International Meeting for Autism Research: Persistence of Complementary and Alternative Medicine (CAM) Use In ASD

Persistence of Complementary and Alternative Medicine (CAM) Use In ASD

Saturday, May 14, 2011: 2:45 PM
Elizabeth Ballroom GH (Manchester Grand Hyatt)
1:15 PM
S. L. Hyman1, L. Cole2, A. M. Reynolds3, T. Clemons4 and D. L. Coury5, (1)Department of Neurodevelopmental and Behavioral Pediatrics, University of Rochester School of Medicine, Rochester, NY, (2)Box 671, University of Rochester, Rochester, NY, (3)University of Colorado Denver, Aurora, CO, (4)EMMES Corp, Rockville, MD, (5)Nationwide Children's Hospital, Columbus, OH
Background:  Complementary and alternative medicine (CAM) treatments are widely used as an adjunct to conventional medical treatment for many conditions.  CAM treatments are often recommended by parents, medical providers, and paraprofessionals as potential components of an overall treatment plan but their therapeutic effects have not had careful evaluation.
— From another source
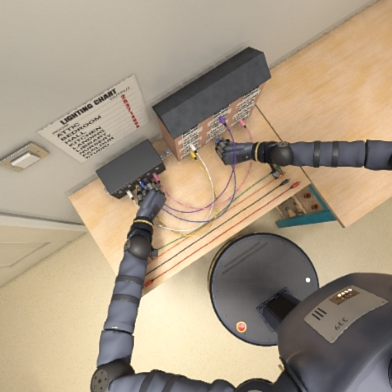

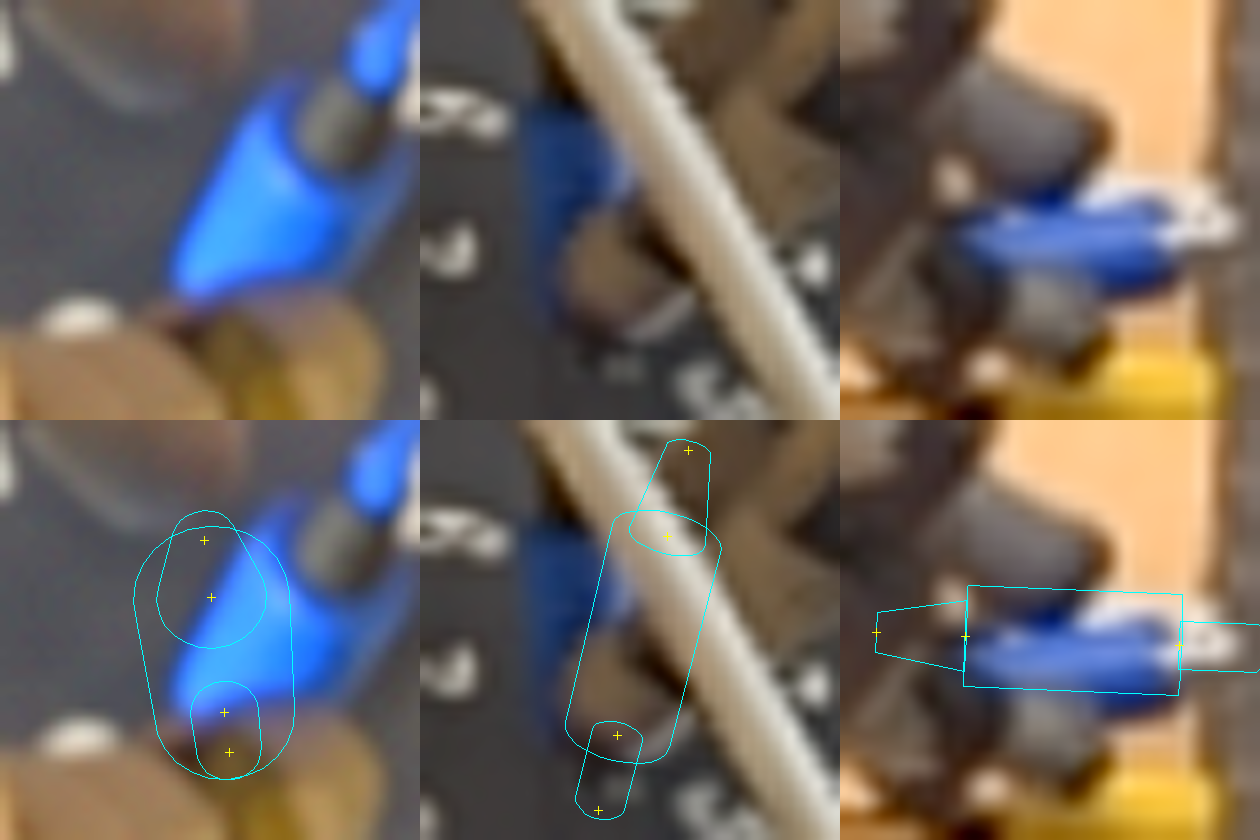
The objective of this study is to determine characteristics surrounding CAM use in a large ASD registry, and identify factors associated with the ongoing use of CAM treatments including ASD diagnosis, type of CAM and ongoing use of CAM treatments.


The study population consisted of children and adolescents ages 2 – 18 years entered in the Autism Treatment Network (ATN) Registry.  The ATN collects data on children with ASD at fourteen sites across the US and Canada.  Children with a diagnosis of ASD (autism, Asperger disorder, or PDD-NOS), as determined by comprehensive multidisciplinary evaluation, including ADOS, were included in this analysis.  Upon entry into the registry, parents completed a medical history questionnaire that includes questions about use of CAM treatments, GI symptom inventory, Children’s Sleep Habits Questionnaire (CSHQ), and demographic data. Longitudinal data are collected through annual visits or by phone or mail contact with the family.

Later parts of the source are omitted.